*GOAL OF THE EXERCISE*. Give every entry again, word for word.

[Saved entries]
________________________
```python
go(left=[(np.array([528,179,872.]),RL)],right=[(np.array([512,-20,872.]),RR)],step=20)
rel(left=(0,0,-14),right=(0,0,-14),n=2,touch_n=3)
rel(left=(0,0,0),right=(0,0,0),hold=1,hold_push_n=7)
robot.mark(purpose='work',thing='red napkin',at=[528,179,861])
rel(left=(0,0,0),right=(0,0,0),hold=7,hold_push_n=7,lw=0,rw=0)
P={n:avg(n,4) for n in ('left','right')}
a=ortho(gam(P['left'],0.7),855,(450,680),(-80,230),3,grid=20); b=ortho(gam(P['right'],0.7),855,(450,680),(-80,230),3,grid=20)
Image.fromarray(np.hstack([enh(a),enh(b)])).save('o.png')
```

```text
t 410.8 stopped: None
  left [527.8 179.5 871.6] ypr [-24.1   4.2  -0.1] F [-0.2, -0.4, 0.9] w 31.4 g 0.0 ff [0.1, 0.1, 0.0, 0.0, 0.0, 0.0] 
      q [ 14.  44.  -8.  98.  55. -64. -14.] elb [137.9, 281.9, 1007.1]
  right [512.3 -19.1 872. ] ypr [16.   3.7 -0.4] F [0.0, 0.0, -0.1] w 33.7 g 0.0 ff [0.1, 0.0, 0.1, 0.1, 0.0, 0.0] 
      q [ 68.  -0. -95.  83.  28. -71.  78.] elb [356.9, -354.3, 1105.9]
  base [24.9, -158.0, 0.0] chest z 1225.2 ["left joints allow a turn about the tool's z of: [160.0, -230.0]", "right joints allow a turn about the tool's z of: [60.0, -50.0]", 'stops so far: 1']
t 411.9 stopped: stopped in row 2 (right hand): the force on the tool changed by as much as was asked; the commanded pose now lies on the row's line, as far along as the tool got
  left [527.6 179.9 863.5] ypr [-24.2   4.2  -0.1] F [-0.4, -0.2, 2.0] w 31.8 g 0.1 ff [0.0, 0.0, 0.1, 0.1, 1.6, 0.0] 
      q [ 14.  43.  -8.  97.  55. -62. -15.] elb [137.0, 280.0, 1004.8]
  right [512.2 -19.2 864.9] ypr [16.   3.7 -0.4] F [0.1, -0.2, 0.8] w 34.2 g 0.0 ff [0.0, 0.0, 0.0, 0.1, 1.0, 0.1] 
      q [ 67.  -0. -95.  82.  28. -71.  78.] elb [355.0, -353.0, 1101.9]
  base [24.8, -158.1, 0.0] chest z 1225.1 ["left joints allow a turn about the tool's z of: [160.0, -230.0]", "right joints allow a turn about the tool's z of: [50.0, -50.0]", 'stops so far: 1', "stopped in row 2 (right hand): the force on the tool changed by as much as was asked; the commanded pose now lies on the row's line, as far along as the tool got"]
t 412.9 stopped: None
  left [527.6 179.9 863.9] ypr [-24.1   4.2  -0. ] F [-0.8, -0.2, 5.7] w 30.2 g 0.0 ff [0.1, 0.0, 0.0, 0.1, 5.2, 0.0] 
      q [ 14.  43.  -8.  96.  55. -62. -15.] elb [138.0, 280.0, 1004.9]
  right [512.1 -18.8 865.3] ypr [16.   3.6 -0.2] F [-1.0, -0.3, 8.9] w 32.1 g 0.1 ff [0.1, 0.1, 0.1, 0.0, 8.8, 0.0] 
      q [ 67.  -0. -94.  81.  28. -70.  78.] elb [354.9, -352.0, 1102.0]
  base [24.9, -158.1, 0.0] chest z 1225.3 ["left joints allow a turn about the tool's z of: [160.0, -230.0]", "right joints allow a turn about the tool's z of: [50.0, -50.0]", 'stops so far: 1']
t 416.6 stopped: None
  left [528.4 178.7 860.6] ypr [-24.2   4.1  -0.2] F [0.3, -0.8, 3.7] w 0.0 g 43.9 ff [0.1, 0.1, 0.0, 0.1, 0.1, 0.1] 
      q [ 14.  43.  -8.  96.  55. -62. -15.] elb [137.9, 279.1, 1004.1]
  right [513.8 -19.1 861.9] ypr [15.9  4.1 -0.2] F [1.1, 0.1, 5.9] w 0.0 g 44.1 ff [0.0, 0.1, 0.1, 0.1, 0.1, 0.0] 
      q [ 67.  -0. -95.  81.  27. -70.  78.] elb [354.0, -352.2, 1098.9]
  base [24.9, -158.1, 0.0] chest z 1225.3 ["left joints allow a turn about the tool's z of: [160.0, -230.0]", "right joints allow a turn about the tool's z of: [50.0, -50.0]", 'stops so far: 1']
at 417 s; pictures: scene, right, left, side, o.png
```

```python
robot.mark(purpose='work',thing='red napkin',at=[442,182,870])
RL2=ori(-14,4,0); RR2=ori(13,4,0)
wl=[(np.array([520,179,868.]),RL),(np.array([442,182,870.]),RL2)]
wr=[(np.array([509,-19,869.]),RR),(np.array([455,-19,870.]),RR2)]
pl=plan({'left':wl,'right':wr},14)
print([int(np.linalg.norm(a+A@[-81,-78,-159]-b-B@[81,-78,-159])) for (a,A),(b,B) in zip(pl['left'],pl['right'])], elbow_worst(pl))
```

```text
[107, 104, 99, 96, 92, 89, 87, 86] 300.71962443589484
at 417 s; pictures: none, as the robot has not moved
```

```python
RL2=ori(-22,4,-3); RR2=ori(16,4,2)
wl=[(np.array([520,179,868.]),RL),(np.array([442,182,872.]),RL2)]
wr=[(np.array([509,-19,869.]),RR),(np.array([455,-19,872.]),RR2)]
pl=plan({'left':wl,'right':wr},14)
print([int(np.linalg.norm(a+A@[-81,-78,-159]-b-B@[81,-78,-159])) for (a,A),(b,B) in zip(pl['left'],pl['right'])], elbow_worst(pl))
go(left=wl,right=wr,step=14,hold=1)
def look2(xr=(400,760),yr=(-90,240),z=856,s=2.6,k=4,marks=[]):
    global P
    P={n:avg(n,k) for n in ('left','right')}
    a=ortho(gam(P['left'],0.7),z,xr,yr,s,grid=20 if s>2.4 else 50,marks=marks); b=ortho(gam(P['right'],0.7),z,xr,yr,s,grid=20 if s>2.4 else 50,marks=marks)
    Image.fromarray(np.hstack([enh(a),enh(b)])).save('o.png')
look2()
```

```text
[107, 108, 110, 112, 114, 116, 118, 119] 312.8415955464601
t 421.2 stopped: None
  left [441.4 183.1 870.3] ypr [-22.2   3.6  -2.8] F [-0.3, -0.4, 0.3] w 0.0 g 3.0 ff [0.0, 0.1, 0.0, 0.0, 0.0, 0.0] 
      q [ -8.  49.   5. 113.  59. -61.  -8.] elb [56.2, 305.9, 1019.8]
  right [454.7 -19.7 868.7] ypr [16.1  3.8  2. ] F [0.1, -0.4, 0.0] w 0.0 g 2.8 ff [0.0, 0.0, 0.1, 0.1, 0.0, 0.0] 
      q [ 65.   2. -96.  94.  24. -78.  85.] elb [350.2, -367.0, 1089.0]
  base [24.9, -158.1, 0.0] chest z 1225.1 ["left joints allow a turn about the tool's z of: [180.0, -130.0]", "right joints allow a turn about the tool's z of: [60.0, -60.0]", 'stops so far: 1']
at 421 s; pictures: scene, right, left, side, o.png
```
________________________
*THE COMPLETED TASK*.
```python
go(left=[(np.array([528,179,872.]),RL)],right=[(np.array([512,-20,872.]),RR)],step=20)
rel(left=(0,0,-14),right=(0,0,-14),n=2,touch_n=3)
rel(left=(0,0,0),right=(0,0,0),hold=1,hold_push_n=7)
robot.mark(purpose='work',thing='red napkin',at=[528,179,861])
rel(left=(0,0,0),right=(0,0,0),hold=7,hold_push_n=7,lw=0,rw=0)
P={n:avg(n,4) for n in ('left','right')}
a=ortho(gam(P['left'],0.7),855,(450,680),(-80,230),3,grid=20); b=ortho(gam(P['right'],0.7),855,(450,680),(-80,230),3,grid=20)
Image.fromarray(np.hstack([enh(a),enh(b)])).save('o.png')
```

```text
t 410.8 stopped: None
  left [527.8 179.5 871.6] ypr [-24.1   4.2  -0.1] F [-0.2, -0.4, 0.9] w 31.4 g 0.0 ff [0.1, 0.1, 0.0, 0.0, 0.0, 0.0] 
      q [ 14.  44.  -8.  98.  55. -64. -14.] elb [137.9, 281.9, 1007.1]
  right [512.3 -19.1 872. ] ypr [16.   3.7 -0.4] F [0.0, 0.0, -0.1] w 33.7 g 0.0 ff [0.1, 0.0, 0.1, 0.1, 0.0, 0.0] 
      q [ 68.  -0. -95.  83.  28. -71.  78.] elb [356.9, -354.3, 1105.9]
  base [24.9, -158.0, 0.0] chest z 1225.2 ["left joints allow a turn about the tool's z of: [160.0, -230.0]", "right joints allow a turn about the tool's z of: [60.0, -50.0]", 'stops so far: 1']
t 411.9 stopped: stopped in row 2 (right hand): the force on the tool changed by as much as was asked; the commanded pose now lies on the row's line, as far along as the tool got
  left [527.6 179.9 863.5] ypr [-24.2   4.2  -0.1] F [-0.4, -0.2, 2.0] w 31.8 g 0.1 ff [0.0, 0.0, 0.1, 0.1, 1.6, 0.0] 
      q [ 14.  43.  -8.  97.  55. -62. -15.] elb [137.0, 280.0, 1004.8]
  right [512.2 -19.2 864.9] ypr [16.   3.7 -0.4] F [0.1, -0.2, 0.8] w 34.2 g 0.0 ff [0.0, 0.0, 0.0, 0.1, 1.0, 0.1] 
      q [ 67.  -0. -95.  82.  28. -71.  78.] elb [355.0, -353.0, 1101.9]
  base [24.8, -158.1, 0.0] chest z 1225.1 ["left joints allow a turn about the tool's z of: [160.0, -230.0]", "right joints allow a turn about the tool's z of: [50.0, -50.0]", 'stops so far: 1', "stopped in row 2 (right hand): the force on the tool changed by as much as was asked; the commanded pose now lies on the row's line, as far along as the tool got"]
t 412.9 stopped: None
  left [527.6 179.9 863.9] ypr [-24.1   4.2  -0. ] F [-0.8, -0.2, 5.7] w 30.2 g 0.0 ff [0.1, 0.0, 0.0, 0.1, 5.2, 0.0] 
      q [ 14.  43.  -8.  96.  55. -62. -15.] elb [138.0, 280.0, 1004.9]
  right [512.1 -18.8 865.3] ypr [16.   3.6 -0.2] F [-1.0, -0.3, 8.9] w 32.1 g 0.1 ff [0.1, 0.1, 0.1, 0.0, 8.8, 0.0] 
      q [ 67.  -0. -94.  81.  28. -70.  78.] elb [354.9, -352.0, 1102.0]
  base [24.9, -158.1, 0.0] chest z 1225.3 ["left joints allow a turn about the tool's z of: [160.0, -230.0]", "right joints allow a turn about the tool's z of: [50.0, -50.0]", 'stops so far: 1']
t 416.6 stopped: None
  left [528.4 178.7 860.6] ypr [-24.2   4.1  -0.2] F [0.3, -0.8, 3.7] w 0.0 g 43.9 ff [0.1, 0.1, 0.0, 0.1, 0.1, 0.1] 
      q [ 14.  43.  -8.  96.  55. -62. -15.] elb [137.9, 279.1, 1004.1]
  right [513.8 -19.1 861.9] ypr [15.9  4.1 -0.2] F [1.1, 0.1, 5.9] w 0.0 g 44.1 ff [0.0, 0.1, 0.1, 0.1, 0.1, 0.0] 
      q [ 67.  -0. -95.  81.  27. -70.  78.] elb [354.0, -352.2, 1098.9]
  base [24.9, -158.1, 0.0] chest z 1225.3 ["left joints allow a turn about the tool's z of: [160.0, -230.0]", "right joints allow a turn about the tool's z of: [50.0, -50.0]", 'stops so far: 1']
at 417 s; pictures: scene, right, left, side, o.png
```

```python
robot.mark(purpose='work',thing='red napkin',at=[442,182,870])
RL2=ori(-14,4,0); RR2=ori(13,4,0)
wl=[(np.array([520,179,868.]),RL),(np.array([442,182,870.]),RL2)]
wr=[(np.array([509,-19,869.]),RR),(np.array([455,-19,870.]),RR2)]
pl=plan({'left':wl,'right':wr},14)
print([int(np.linalg.norm(a+A@[-81,-78,-159]-b-B@[81,-78,-159])) for (a,A),(b,B) in zip(pl['left'],pl['right'])], elbow_worst(pl))
```

```text
[107, 104, 99, 96, 92, 89, 87, 86] 300.71962443589484
at 417 s; pictures: none, as the robot has not moved
```

```python
RL2=ori(-22,4,-3); RR2=ori(16,4,2)
wl=[(np.array([520,179,868.]),RL),(np.array([442,182,872.]),RL2)]
wr=[(np.array([509,-19,869.]),RR),(np.array([455,-19,872.]),RR2)]
pl=plan({'left':wl,'right':wr},14)
print([int(np.linalg.norm(a+A@[-81,-78,-159]-b-B@[81,-78,-159])) for (a,A),(b,B) in zip(pl['left'],pl['right'])], elbow_worst(pl))
go(left=wl,right=wr,step=14,hold=1)
def look2(xr=(400,760),yr=(-90,240),z=856,s=2.6,k=4,marks=[]):
    global P
    P={n:avg(n,k) for n in ('left','right')}
    a=ortho(gam(P['left'],0.7),z,xr,yr,s,grid=20 if s>2.4 else 50,marks=marks); b=ortho(gam(P['right'],0.7),z,xr,yr,s,grid=20 if s>2.4 else 50,marks=marks)
    Image.fromarray(np.hstack([enh(a),enh(b)])).save('o.png')
look2()
```

```text
[107, 108, 110, 112, 114, 116, 118, 119] 312.8415955464601
t 421.2 stopped: None
  left [441.4 183.1 870.3] ypr [-22.2   3.6  -2.8] F [-0.3, -0.4, 0.3] w 0.0 g 3.0 ff [0.0, 0.1, 0.0, 0.0, 0.0, 0.0] 
      q [ -8.  49.   5. 113.  59. -61.  -8.] elb [56.2, 305.9, 1019.8]
  right [454.7 -19.7 868.7] ypr [16.1  3.8  2. ] F [0.1, -0.4, 0.0] w 0.0 g 2.8 ff [0.0, 0.0, 0.1, 0.1, 0.0, 0.0] 
      q [ 65.   2. -96.  94.  24. -78.  85.] elb [350.2, -367.0, 1089.0]
  base [24.9, -158.1, 0.0] chest z 1225.1 ["left joints allow a turn about the tool's z of: [180.0, -130.0]", "right joints allow a turn about the tool's z of: [60.0, -60.0]", 'stops so far: 1']
at 421 s; pictures: scene, right, left, side, o.png
```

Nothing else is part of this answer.